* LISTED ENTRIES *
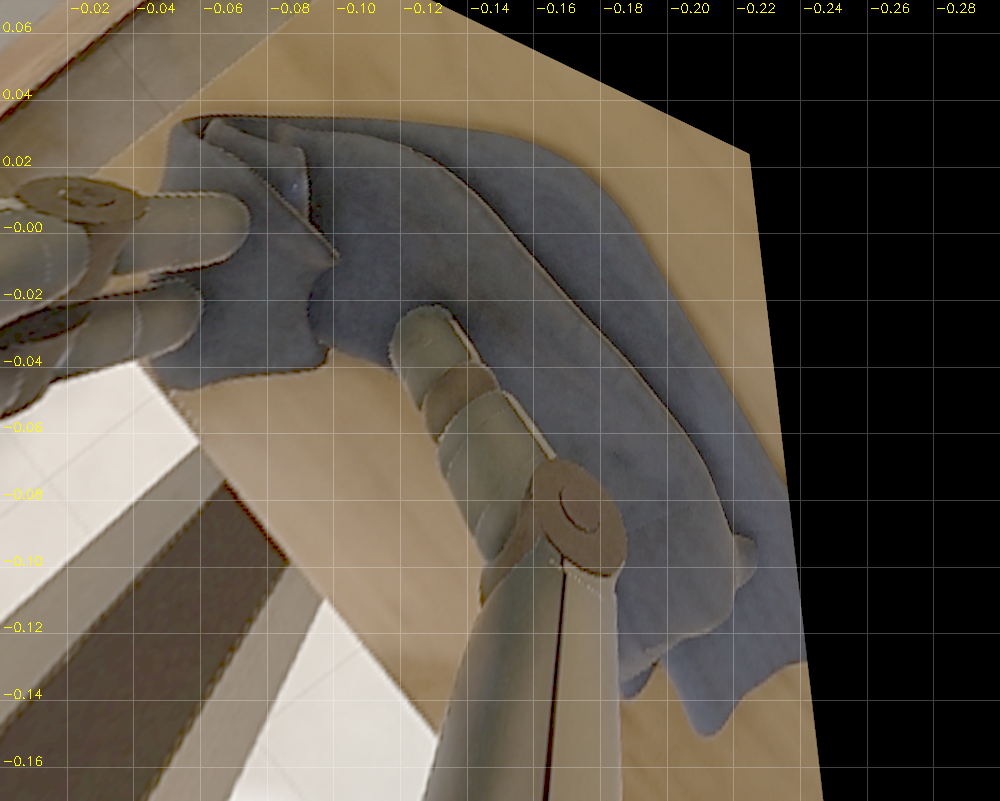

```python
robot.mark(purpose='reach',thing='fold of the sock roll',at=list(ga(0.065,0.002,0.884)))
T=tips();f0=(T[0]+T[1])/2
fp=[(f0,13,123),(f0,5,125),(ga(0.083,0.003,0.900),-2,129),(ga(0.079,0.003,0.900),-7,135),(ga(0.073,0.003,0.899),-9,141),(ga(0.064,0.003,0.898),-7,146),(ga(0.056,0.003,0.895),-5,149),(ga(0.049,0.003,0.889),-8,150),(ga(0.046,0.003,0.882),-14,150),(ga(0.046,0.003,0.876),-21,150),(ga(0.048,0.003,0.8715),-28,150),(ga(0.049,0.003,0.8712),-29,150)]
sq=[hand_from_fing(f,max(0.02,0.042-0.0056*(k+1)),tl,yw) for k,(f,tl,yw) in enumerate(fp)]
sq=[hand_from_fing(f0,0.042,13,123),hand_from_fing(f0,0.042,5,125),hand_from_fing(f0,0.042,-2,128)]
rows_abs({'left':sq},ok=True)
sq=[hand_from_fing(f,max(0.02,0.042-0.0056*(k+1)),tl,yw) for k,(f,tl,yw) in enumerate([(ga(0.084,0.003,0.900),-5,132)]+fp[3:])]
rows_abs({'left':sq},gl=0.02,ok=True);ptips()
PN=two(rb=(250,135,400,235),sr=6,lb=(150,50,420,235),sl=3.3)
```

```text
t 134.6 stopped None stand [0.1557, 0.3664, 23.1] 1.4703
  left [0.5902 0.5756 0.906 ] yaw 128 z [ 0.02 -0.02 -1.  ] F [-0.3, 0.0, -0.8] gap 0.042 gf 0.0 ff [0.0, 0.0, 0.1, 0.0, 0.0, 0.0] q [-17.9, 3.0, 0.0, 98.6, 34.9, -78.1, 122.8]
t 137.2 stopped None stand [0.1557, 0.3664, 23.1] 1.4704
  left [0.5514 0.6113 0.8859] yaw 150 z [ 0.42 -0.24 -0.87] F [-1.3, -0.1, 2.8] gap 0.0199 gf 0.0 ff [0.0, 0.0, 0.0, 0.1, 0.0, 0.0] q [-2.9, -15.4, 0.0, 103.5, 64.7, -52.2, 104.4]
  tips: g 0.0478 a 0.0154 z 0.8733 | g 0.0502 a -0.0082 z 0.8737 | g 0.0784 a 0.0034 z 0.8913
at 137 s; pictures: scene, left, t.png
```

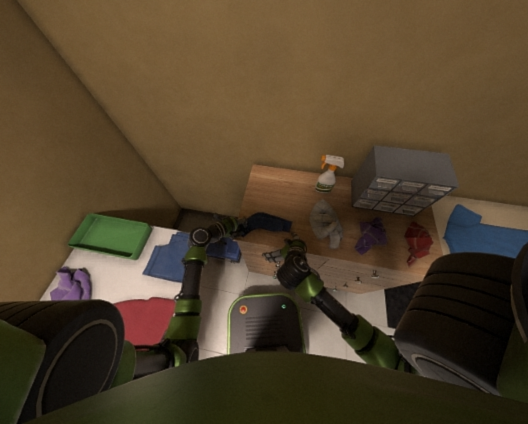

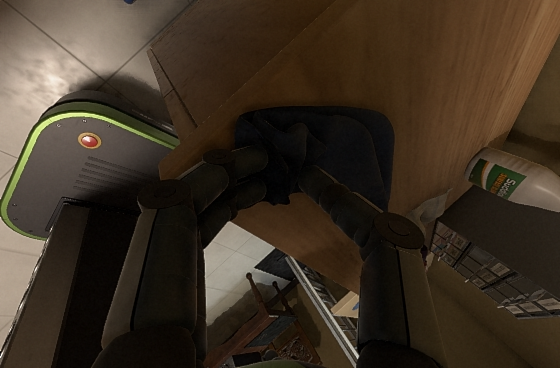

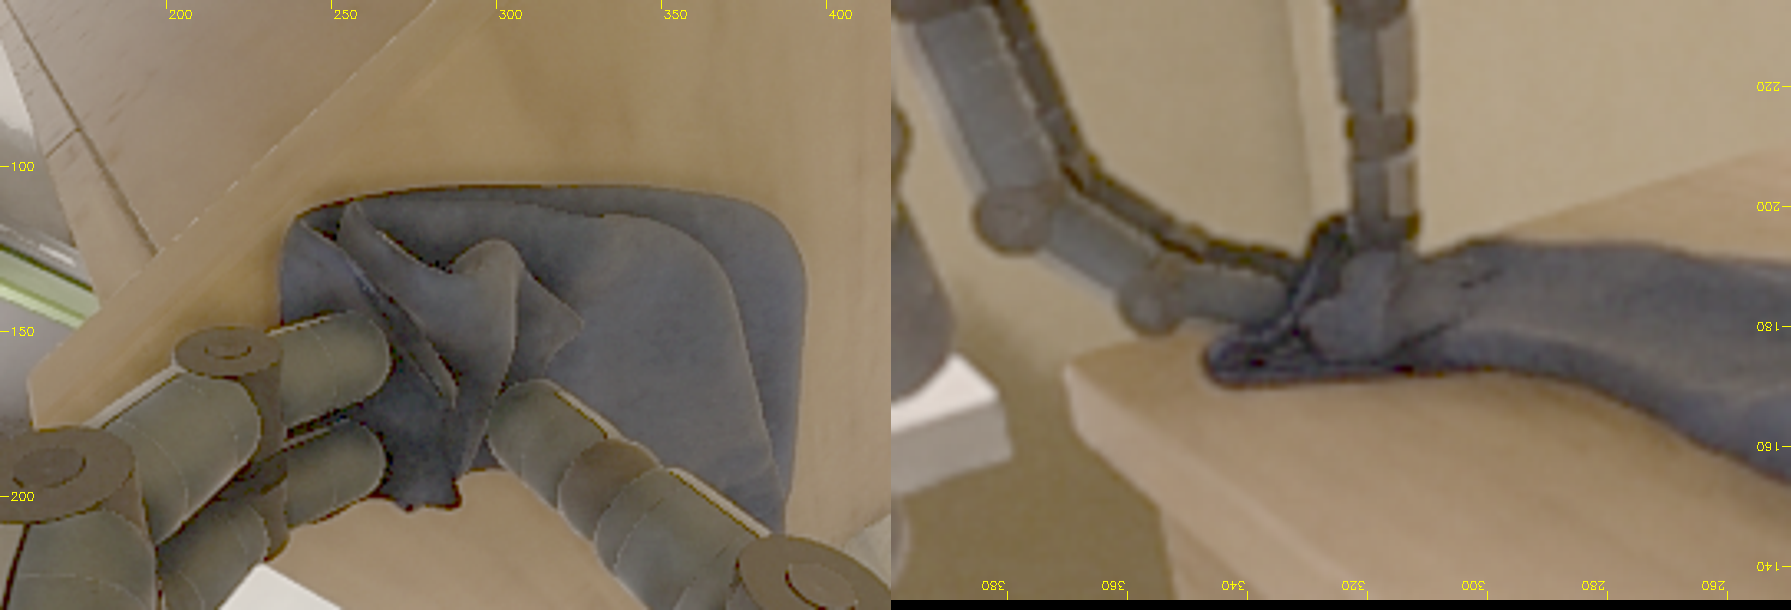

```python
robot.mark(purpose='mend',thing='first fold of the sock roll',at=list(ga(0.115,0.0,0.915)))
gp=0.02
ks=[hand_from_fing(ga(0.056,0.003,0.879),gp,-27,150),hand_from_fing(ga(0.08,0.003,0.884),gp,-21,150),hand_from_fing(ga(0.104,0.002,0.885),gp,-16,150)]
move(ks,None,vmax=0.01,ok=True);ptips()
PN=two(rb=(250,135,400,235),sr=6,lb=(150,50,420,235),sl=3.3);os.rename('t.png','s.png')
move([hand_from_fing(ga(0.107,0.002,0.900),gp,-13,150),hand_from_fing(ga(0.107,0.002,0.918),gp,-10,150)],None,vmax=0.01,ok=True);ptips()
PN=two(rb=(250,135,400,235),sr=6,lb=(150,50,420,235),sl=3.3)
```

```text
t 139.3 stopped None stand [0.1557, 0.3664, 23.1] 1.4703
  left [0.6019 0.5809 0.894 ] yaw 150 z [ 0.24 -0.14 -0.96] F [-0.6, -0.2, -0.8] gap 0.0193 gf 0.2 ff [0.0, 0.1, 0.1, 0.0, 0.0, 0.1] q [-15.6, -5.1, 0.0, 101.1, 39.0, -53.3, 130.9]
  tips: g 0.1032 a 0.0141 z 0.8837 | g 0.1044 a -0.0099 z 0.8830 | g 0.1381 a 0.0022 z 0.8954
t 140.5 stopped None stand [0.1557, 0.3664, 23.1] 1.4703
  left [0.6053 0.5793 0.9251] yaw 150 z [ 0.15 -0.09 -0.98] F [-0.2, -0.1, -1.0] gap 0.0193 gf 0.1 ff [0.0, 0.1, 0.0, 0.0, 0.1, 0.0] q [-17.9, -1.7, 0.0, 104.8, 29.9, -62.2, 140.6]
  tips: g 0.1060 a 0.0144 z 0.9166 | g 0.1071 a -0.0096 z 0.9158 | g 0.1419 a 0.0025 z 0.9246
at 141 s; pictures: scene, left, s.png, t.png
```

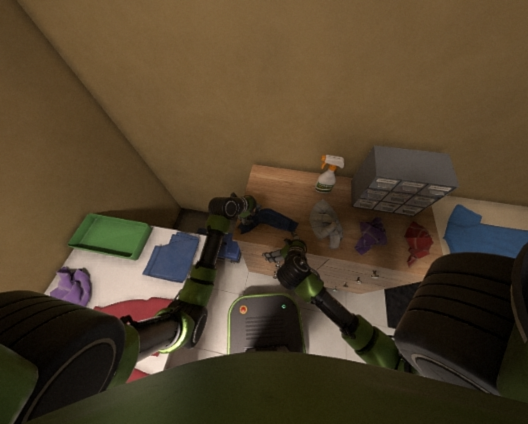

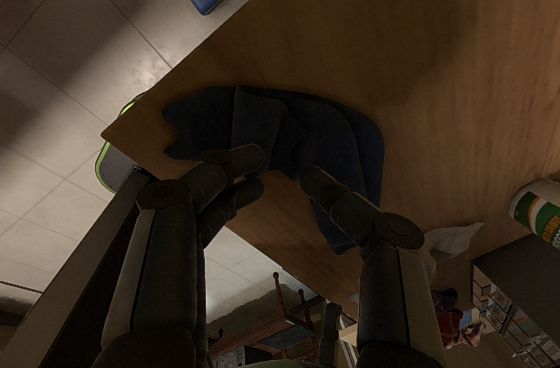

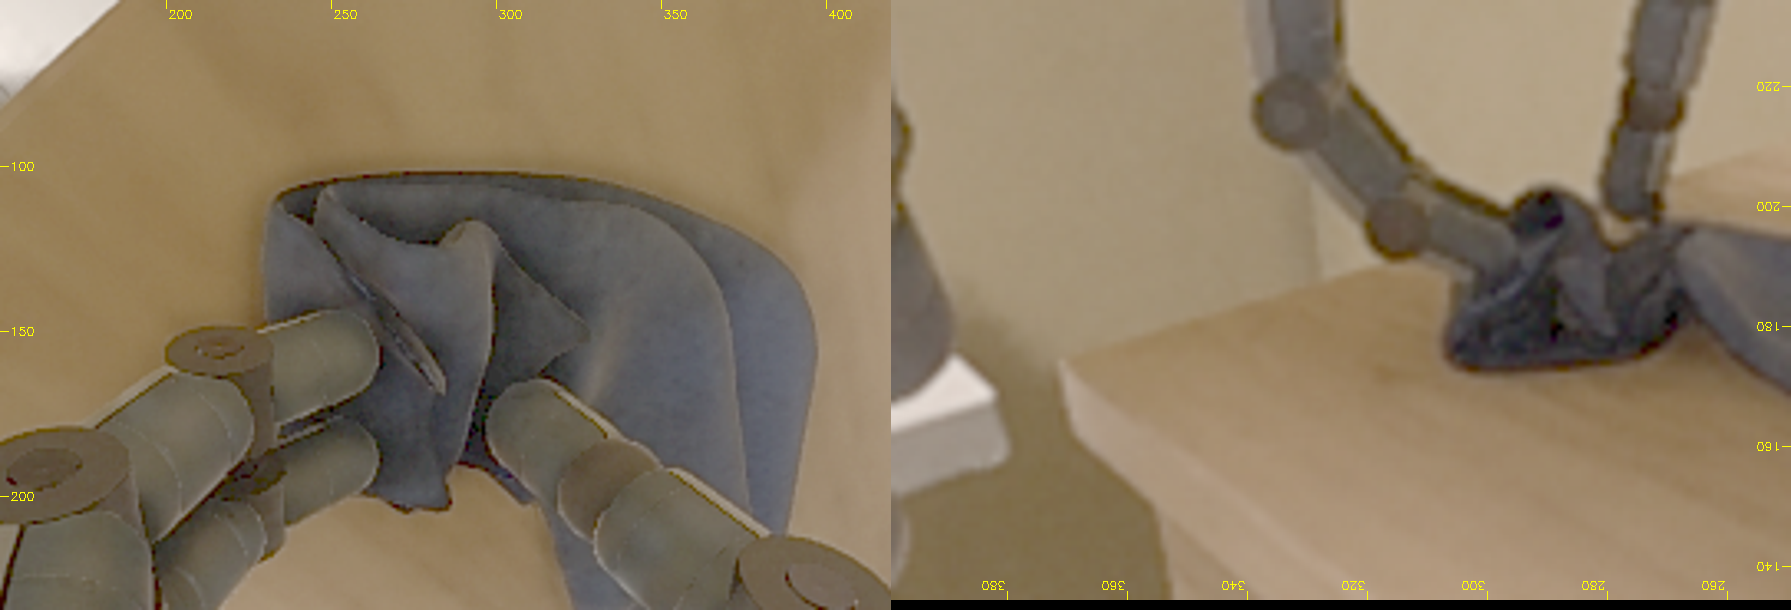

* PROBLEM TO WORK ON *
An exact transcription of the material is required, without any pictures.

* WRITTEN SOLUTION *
```python
robot.mark(purpose='reach',thing='fold of the sock roll',at=list(ga(0.065,0.002,0.884)))
T=tips();f0=(T[0]+T[1])/2
fp=[(f0,13,123),(f0,5,125),(ga(0.083,0.003,0.900),-2,129),(ga(0.079,0.003,0.900),-7,135),(ga(0.073,0.003,0.899),-9,141),(ga(0.064,0.003,0.898),-7,146),(ga(0.056,0.003,0.895),-5,149),(ga(0.049,0.003,0.889),-8,150),(ga(0.046,0.003,0.882),-14,150),(ga(0.046,0.003,0.876),-21,150),(ga(0.048,0.003,0.8715),-28,150),(ga(0.049,0.003,0.8712),-29,150)]
sq=[hand_from_fing(f,max(0.02,0.042-0.0056*(k+1)),tl,yw) for k,(f,tl,yw) in enumerate(fp)]
sq=[hand_from_fing(f0,0.042,13,123),hand_from_fing(f0,0.042,5,125),hand_from_fing(f0,0.042,-2,128)]
rows_abs({'left':sq},ok=True)
sq=[hand_from_fing(f,max(0.02,0.042-0.0056*(k+1)),tl,yw) for k,(f,tl,yw) in enumerate([(ga(0.084,0.003,0.900),-5,132)]+fp[3:])]
rows_abs({'left':sq},gl=0.02,ok=True);ptips()
PN=two(rb=(250,135,400,235),sr=6,lb=(150,50,420,235),sl=3.3)
```

```text
t 134.6 stopped None stand [0.1557, 0.3664, 23.1] 1.4703
  left [0.5902 0.5756 0.906 ] yaw 128 z [ 0.02 -0.02 -1.  ] F [-0.3, 0.0, -0.8] gap 0.042 gf 0.0 ff [0.0, 0.0, 0.1, 0.0, 0.0, 0.0] q [-17.9, 3.0, 0.0, 98.6, 34.9, -78.1, 122.8]
t 137.2 stopped None stand [0.1557, 0.3664, 23.1] 1.4704
  left [0.5514 0.6113 0.8859] yaw 150 z [ 0.42 -0.24 -0.87] F [-1.3, -0.1, 2.8] gap 0.0199 gf 0.0 ff [0.0, 0.0, 0.0, 0.1, 0.0, 0.0] q [-2.9, -15.4, 0.0, 103.5, 64.7, -52.2, 104.4]
  tips: g 0.0478 a 0.0154 z 0.8733 | g 0.0502 a -0.0082 z 0.8737 | g 0.0784 a 0.0034 z 0.8913
at 137 s; pictures: scene, left, t.png
```




```python
robot.mark(purpose='mend',thing='first fold of the sock roll',at=list(ga(0.115,0.0,0.915)))
gp=0.02
ks=[hand_from_fing(ga(0.056,0.003,0.879),gp,-27,150),hand_from_fing(ga(0.08,0.003,0.884),gp,-21,150),hand_from_fing(ga(0.104,0.002,0.885),gp,-16,150)]
move(ks,None,vmax=0.01,ok=True);ptips()
PN=two(rb=(250,135,400,235),sr=6,lb=(150,50,420,235),sl=3.3);os.rename('t.png','s.png')
move([hand_from_fing(ga(0.107,0.002,0.900),gp,-13,150),hand_from_fing(ga(0.107,0.002,0.918),gp,-10,150)],None,vmax=0.01,ok=True);ptips()
PN=two(rb=(250,135,400,235),sr=6,lb=(150,50,420,235),sl=3.3)
```

```text
t 139.3 stopped None stand [0.1557, 0.3664, 23.1] 1.4703
  left [0.6019 0.5809 0.894 ] yaw 150 z [ 0.24 -0.14 -0.96] F [-0.6, -0.2, -0.8] gap 0.0193 gf 0.2 ff [0.0, 0.1, 0.1, 0.0, 0.0, 0.1] q [-15.6, -5.1, 0.0, 101.1, 39.0, -53.3, 130.9]
  tips: g 0.1032 a 0.0141 z 0.8837 | g 0.1044 a -0.0099 z 0.8830 | g 0.1381 a 0.0022 z 0.8954
t 140.5 stopped None stand [0.1557, 0.3664, 23.1] 1.4703
  left [0.6053 0.5793 0.9251] yaw 150 z [ 0.15 -0.09 -0.98] F [-0.2, -0.1, -1.0] gap 0.0193 gf 0.1 ff [0.0, 0.1, 0.0, 0.0, 0.1, 0.0] q [-17.9, -1.7, 0.0, 104.8, 29.9, -62.2, 140.6]
  tips: g 0.1060 a 0.0144 z 0.9166 | g 0.1071 a -0.0096 z 0.9158 | g 0.1419 a 0.0025 z 0.9246
at 141 s; pictures: scene, left, s.png, t.png
```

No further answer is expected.